For several years Sotirio’s focus was on selling silverware, both his own and antique, but as his success grew and he opened further stores, calling on friends and family from home to help him do so, his stock widened to include a range of jewellery, antiques and curios. By 1894 he had premises on the Via dei Condotti and a photograph from 1906 shows him standing proudly in front of his “Old Curiosity Shop”, the name taken from the Dickens novel in a shrewd attempt to attract the English and American tourists who flocked to Rome.
It was around this time that his two sons, Constantino and Giorgio, joined him in the business and Sotirio began to concentrate his attention on a single location, 10 Via dei Condotti, as he sought to focus on and expand his range of fine jewellery. Giorgio was travelling frequently to Paris, then the epicentre of jewellery design and production, seeing both the styles that were prevalent and the techniques used to realise them. These he brought back to Italy and the Bulgari jewellery and archives that survive from the 1920’s reveal this influence. In 1925 the firm employed a highly respected and skilled Master Goldsmith, Ubaldo Crescenzi, to run their own workshop; it was to prove a close and hugely fruitful collaboration that lasted 40 years.
Sotirio died in 1932 leaving the business to his sons who proceeded to undertake a major store refurbishment resulting in a spectacular marble clad frontage with the name BVLGARI in block capitals above the door.
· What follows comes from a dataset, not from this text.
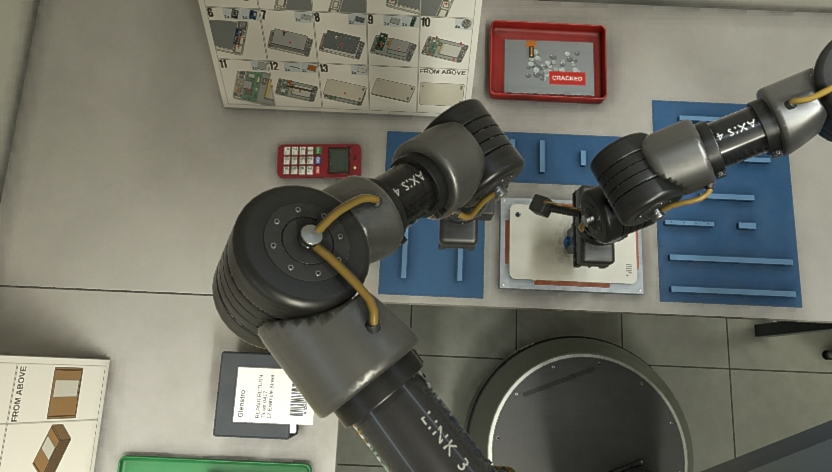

This marked the change from the letter U to the Romanised V and was the first use of the company name as we recognise it today. The brothers settled into their different roles with Giorgio very much the driving force in both a creative and business sense whilst Constantino was more academic by nature and focused on building up the company’s renowned collection of snuff boxes, jade carvings and antique silver, the latter two forming remarkable displays in store.
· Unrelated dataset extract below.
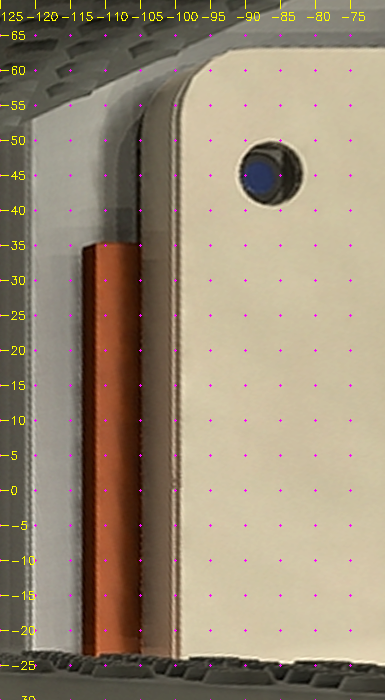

The jewellery of the 1930’s was still largely informed by French design and diamonds and platinum dominated. The 1940’s and 50’s saw the introduction of yellow gold along with more colour in the form of rubies, emeralds and sapphires which would be paired with diamonds in compact and stylised designs. It isn’t until the 60’s and 70’s that we see the regular use of cabochon stones and a far wider selection of coloured gems such as tourmaline, amethyst and turquoise, often in combination, resulting in what we now think of as the ‘Bulgari style’. It is also the period that sees the introduction of a range of jewellery set with ancient coins, a style that would prove universally popular and become synonymous with the brand. With Giorgio’s death in 1966 and Constantino’s in 1973, management passed to Giorgio’s sons Gianni, Paolo and Nicola and two of Constantino’s daughters, Anna and Marina. The company entered a period of modernisation and oversees expansion opening stores in New York, Geneva and Paris. By now they had an enviable client list of the rich and famous and had cemented their reputation as the Italian jewellers par excellence on an International level.
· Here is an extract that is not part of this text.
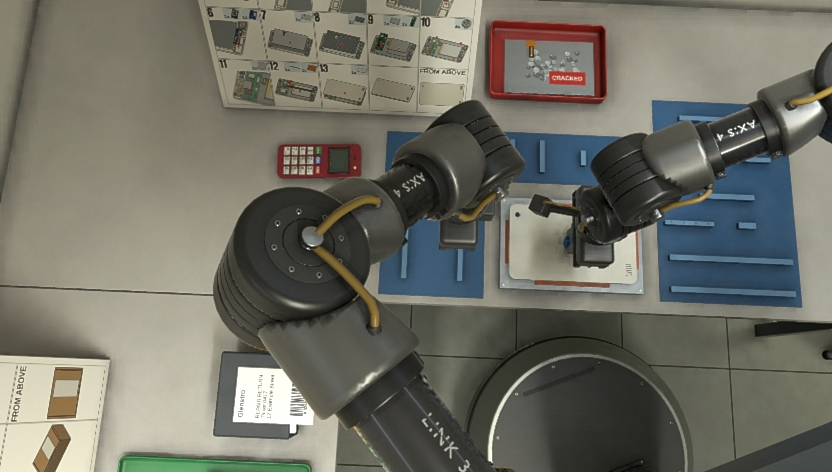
By the mid 1980’s the management of the firm had taken on the form it has today. Marina, Anna and Gianni had all left the business whilst Francesco Trapani, the son of Giorgio’s daughter Lia had joined after studying business administration in New York. He was made CEO at only 27, alongside his Uncles Paolo and Nicola who took the titles of President and Vice-President respectively. Together they have diversified the brand into accessories, perfume and even hotels, and in doing so have transformed Bulgari into one of the largest luxury brands in the world today.